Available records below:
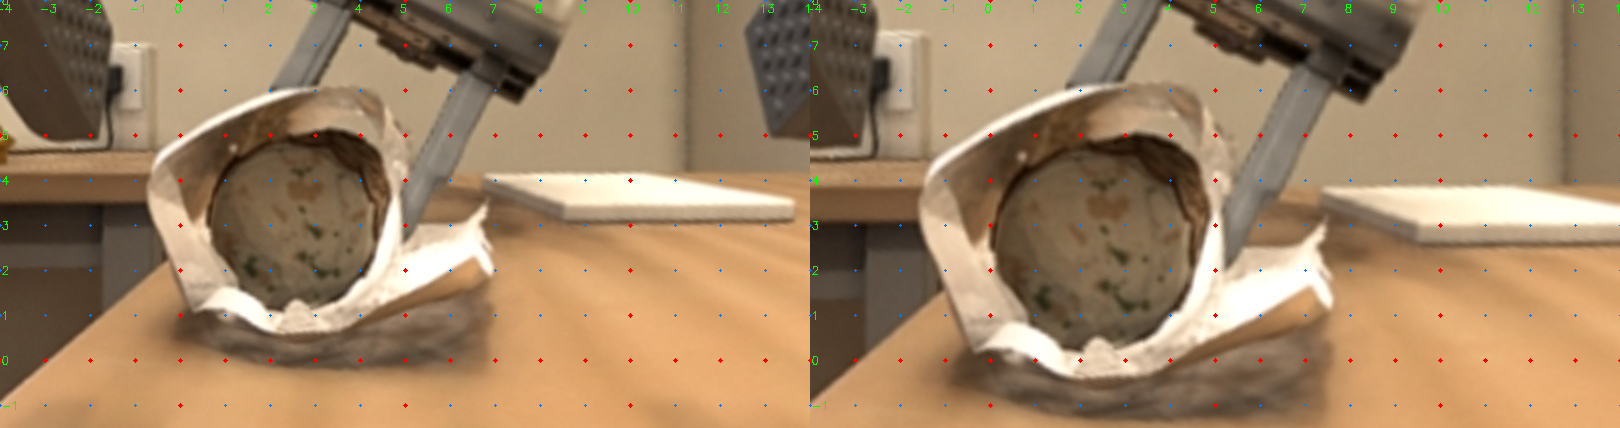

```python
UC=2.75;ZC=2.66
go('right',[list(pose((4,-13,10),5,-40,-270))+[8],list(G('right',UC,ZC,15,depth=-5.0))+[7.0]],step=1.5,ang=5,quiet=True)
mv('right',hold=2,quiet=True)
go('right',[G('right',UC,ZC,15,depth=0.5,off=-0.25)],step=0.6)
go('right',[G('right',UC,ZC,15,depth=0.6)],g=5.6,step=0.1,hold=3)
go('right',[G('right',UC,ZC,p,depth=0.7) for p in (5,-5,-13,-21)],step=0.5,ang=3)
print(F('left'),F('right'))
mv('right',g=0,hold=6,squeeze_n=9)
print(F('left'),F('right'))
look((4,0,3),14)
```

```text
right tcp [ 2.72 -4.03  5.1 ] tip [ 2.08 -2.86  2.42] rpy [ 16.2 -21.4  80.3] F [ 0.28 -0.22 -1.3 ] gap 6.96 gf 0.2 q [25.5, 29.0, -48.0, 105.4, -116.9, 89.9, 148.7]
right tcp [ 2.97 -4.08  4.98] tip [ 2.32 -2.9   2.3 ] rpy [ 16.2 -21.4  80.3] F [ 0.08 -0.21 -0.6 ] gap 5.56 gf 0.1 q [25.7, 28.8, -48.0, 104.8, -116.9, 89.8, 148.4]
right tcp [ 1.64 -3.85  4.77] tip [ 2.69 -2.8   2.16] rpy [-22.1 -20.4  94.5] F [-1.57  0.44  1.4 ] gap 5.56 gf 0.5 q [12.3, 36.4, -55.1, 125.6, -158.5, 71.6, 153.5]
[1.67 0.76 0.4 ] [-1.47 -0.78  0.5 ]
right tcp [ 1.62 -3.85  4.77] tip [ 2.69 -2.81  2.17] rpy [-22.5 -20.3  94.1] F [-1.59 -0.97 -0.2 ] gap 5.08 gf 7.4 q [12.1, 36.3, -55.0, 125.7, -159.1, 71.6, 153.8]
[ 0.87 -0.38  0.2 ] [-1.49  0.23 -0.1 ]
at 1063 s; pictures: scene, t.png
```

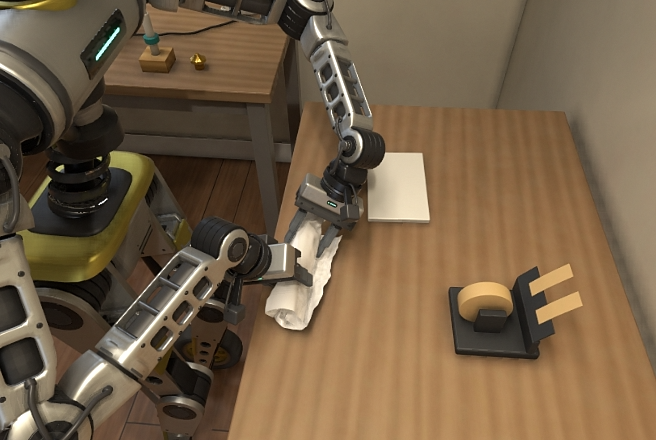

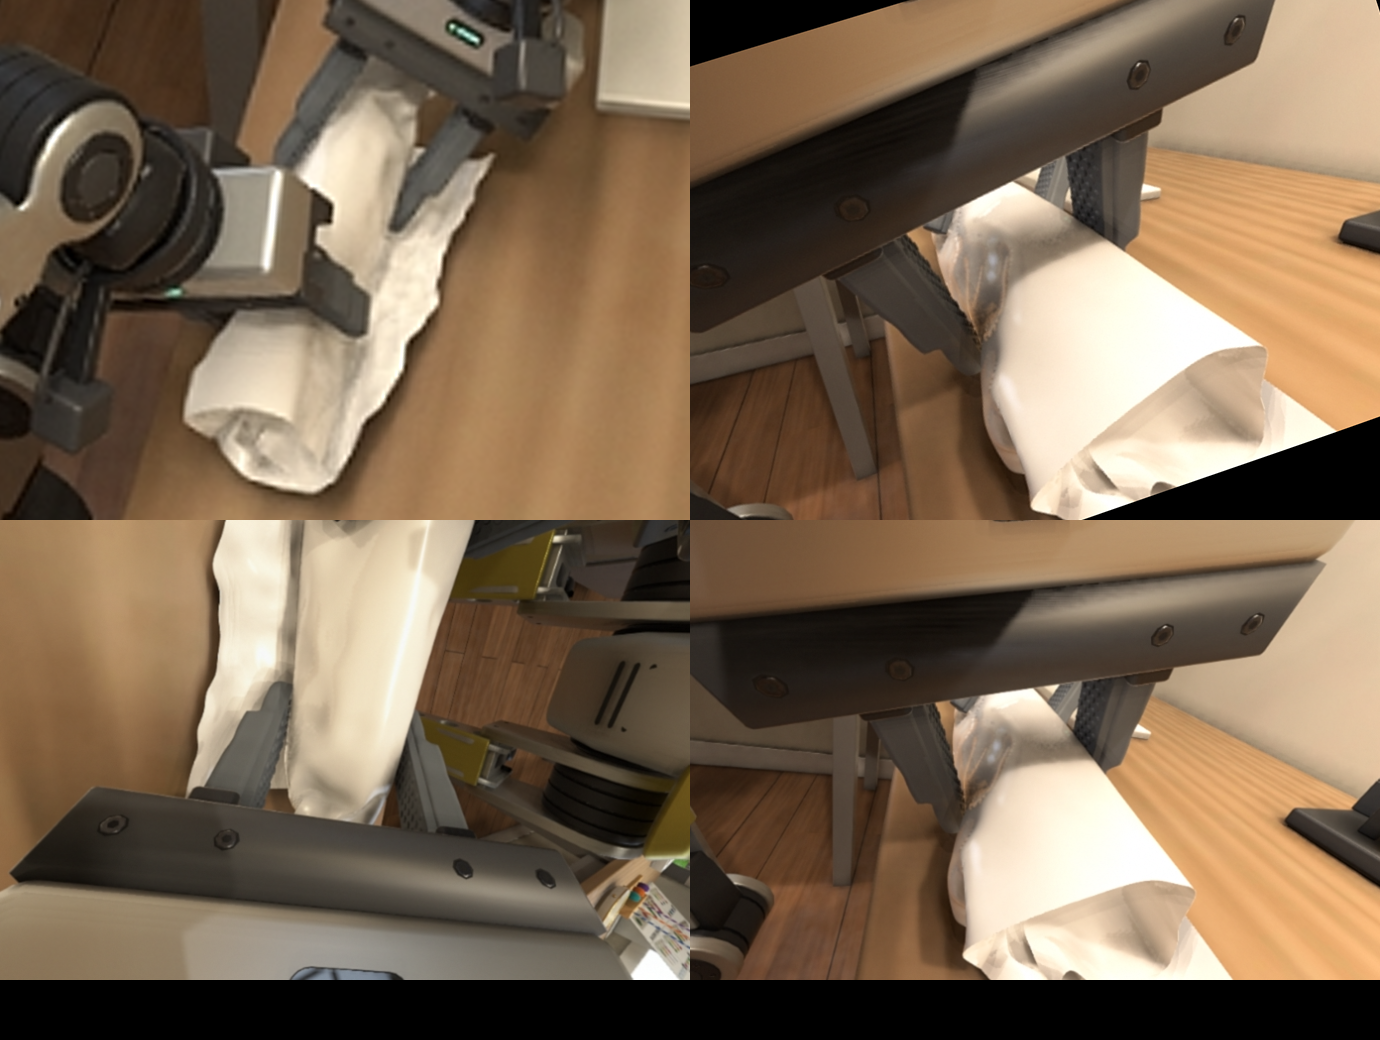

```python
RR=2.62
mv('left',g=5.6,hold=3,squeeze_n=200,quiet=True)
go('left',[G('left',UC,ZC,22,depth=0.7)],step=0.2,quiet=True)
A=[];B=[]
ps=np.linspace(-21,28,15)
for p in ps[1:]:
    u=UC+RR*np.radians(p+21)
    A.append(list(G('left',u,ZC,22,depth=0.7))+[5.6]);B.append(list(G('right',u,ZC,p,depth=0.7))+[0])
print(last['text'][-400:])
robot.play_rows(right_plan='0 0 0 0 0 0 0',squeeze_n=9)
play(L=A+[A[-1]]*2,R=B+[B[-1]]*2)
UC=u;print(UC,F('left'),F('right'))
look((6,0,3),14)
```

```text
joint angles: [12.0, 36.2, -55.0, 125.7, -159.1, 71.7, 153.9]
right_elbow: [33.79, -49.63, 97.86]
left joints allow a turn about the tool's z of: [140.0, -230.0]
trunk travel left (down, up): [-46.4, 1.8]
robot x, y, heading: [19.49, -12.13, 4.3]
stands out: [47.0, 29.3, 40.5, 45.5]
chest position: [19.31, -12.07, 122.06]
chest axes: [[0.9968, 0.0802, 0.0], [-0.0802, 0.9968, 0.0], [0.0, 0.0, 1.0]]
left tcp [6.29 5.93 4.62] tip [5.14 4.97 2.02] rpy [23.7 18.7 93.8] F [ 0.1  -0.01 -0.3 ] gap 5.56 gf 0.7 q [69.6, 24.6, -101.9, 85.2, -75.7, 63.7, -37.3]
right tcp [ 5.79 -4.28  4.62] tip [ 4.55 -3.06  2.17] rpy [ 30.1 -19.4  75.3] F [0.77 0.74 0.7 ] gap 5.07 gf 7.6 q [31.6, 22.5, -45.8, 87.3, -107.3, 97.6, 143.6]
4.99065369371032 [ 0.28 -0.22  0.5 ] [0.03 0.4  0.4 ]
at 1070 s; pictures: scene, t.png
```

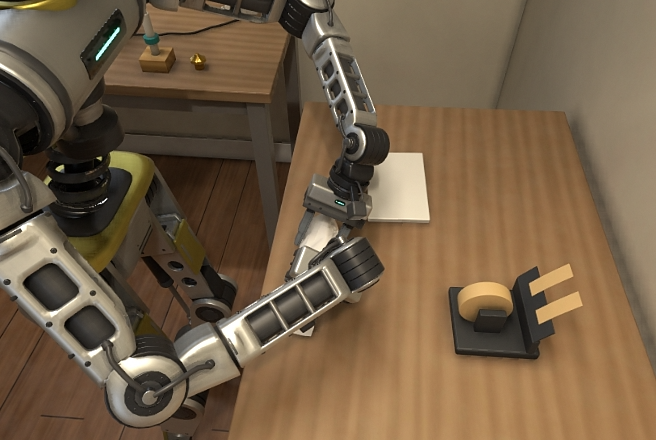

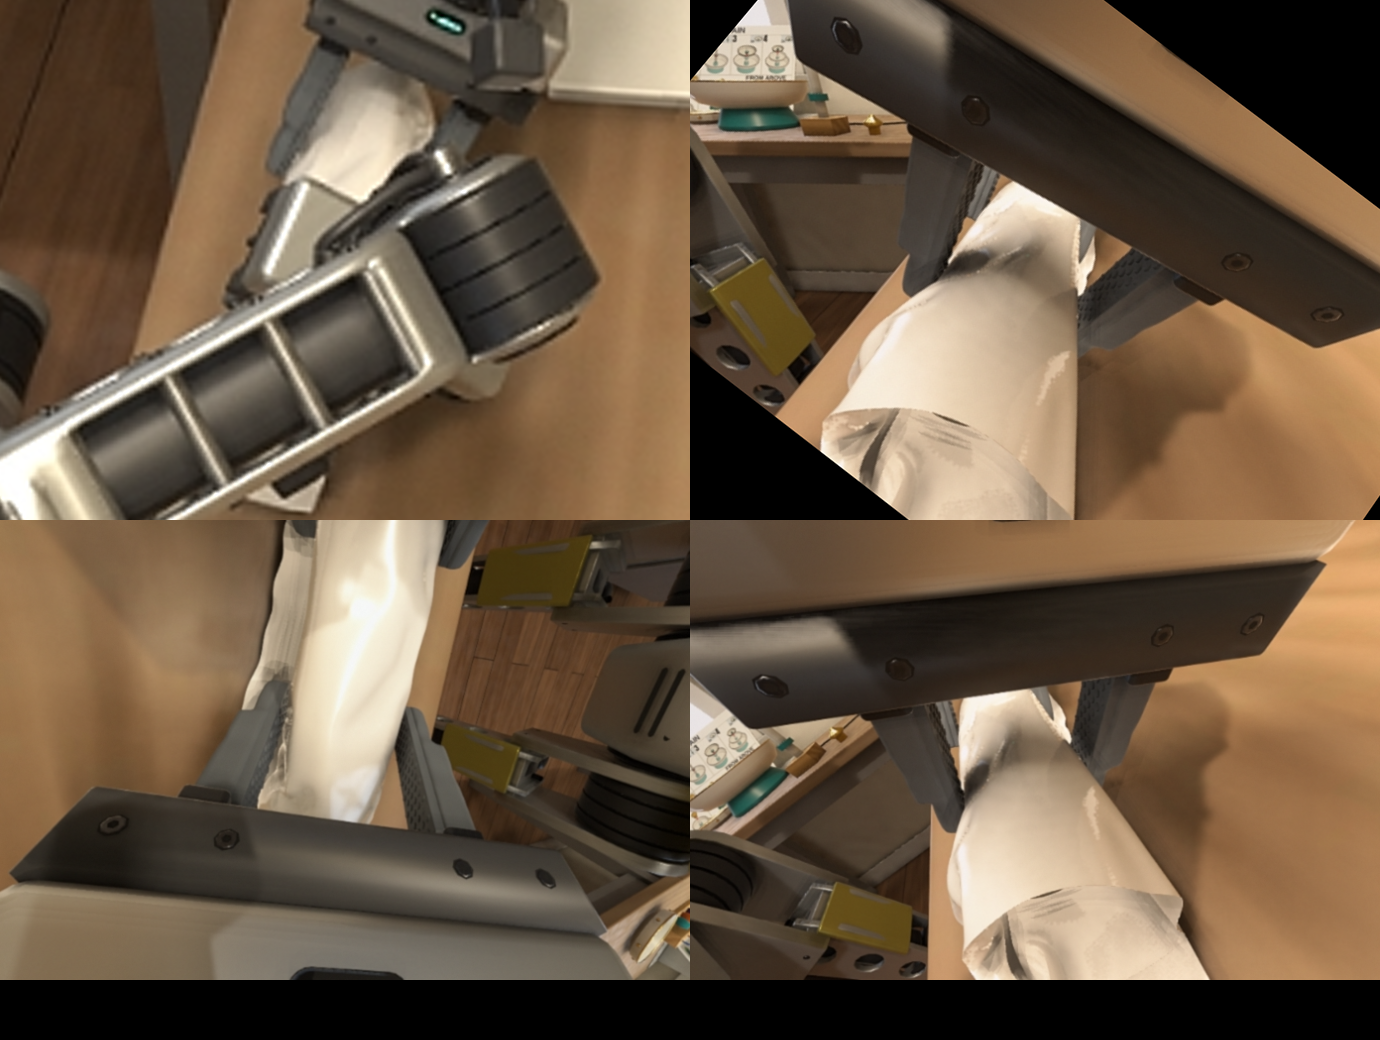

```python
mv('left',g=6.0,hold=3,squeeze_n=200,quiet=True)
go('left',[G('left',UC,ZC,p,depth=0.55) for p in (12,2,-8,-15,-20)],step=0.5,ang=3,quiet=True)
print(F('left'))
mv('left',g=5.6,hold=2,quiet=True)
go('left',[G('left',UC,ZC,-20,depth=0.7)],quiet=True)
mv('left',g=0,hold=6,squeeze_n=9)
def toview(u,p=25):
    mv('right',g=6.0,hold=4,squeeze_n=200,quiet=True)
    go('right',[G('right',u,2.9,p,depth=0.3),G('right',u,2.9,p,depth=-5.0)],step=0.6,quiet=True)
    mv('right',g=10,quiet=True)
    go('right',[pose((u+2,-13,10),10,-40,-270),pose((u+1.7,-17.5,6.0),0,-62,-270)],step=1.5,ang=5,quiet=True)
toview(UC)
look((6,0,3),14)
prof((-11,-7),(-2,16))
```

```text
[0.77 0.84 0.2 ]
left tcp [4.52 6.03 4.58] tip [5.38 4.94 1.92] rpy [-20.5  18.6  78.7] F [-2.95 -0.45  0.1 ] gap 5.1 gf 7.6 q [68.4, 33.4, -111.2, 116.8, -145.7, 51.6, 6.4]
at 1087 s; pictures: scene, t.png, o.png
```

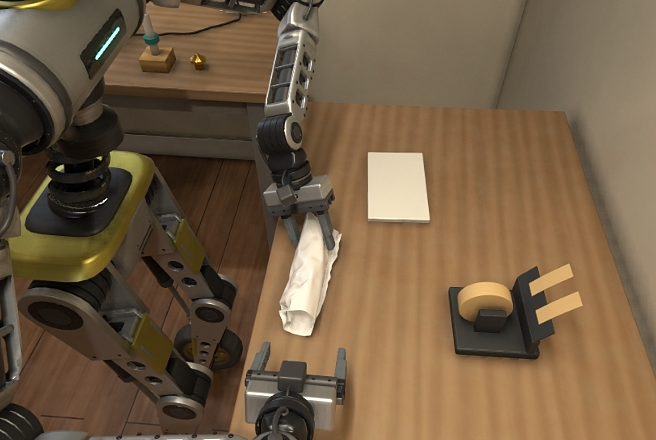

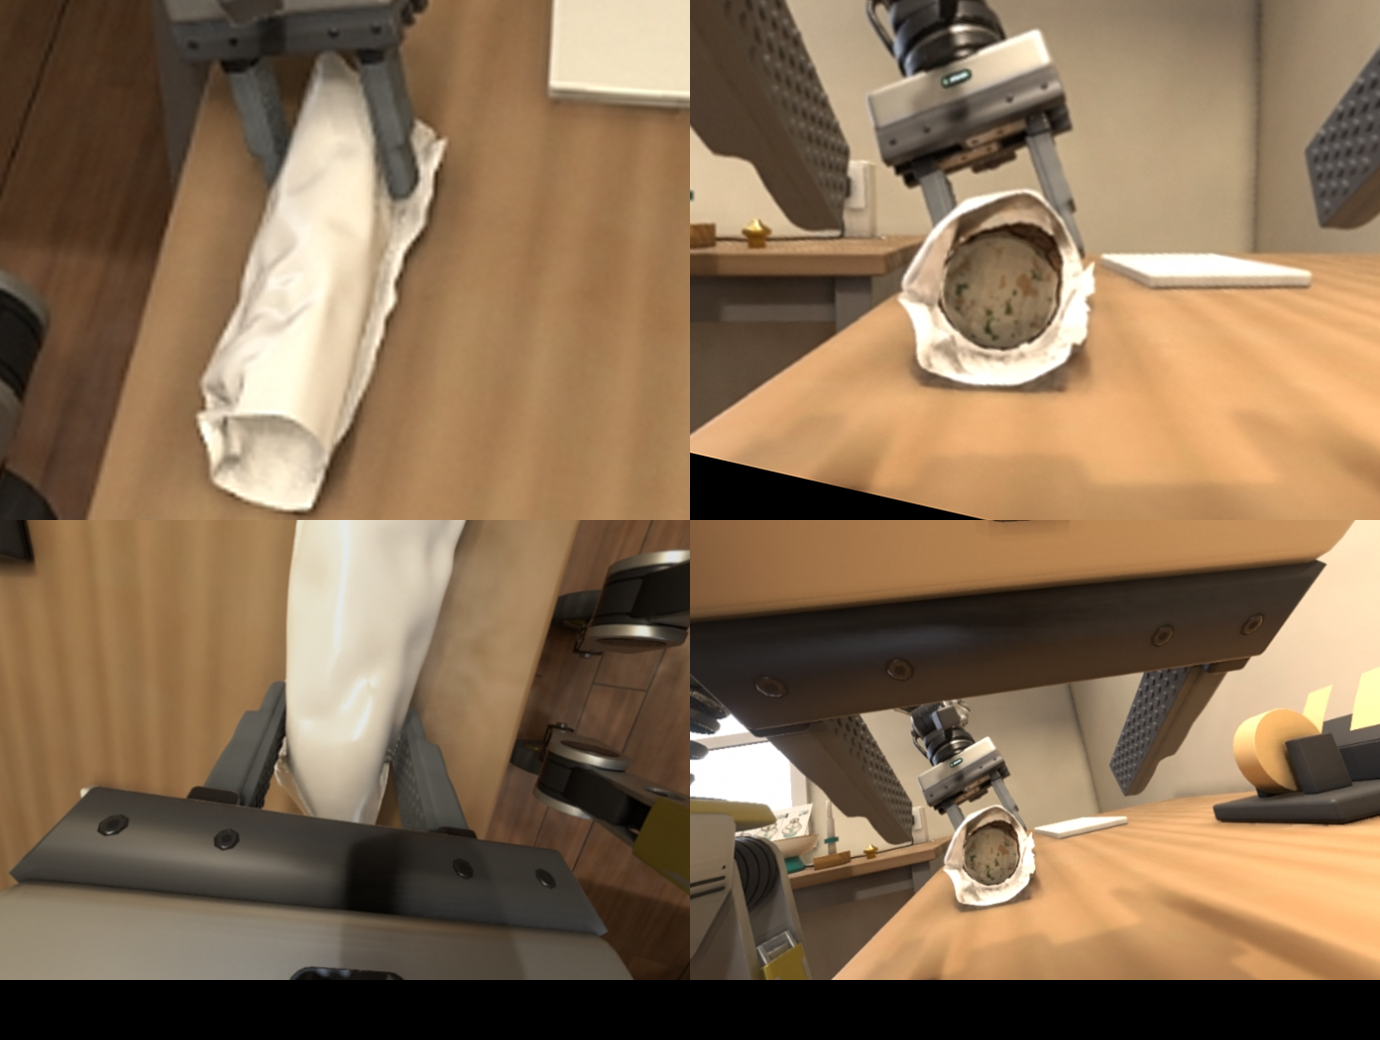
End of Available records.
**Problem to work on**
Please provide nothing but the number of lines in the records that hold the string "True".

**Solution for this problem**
12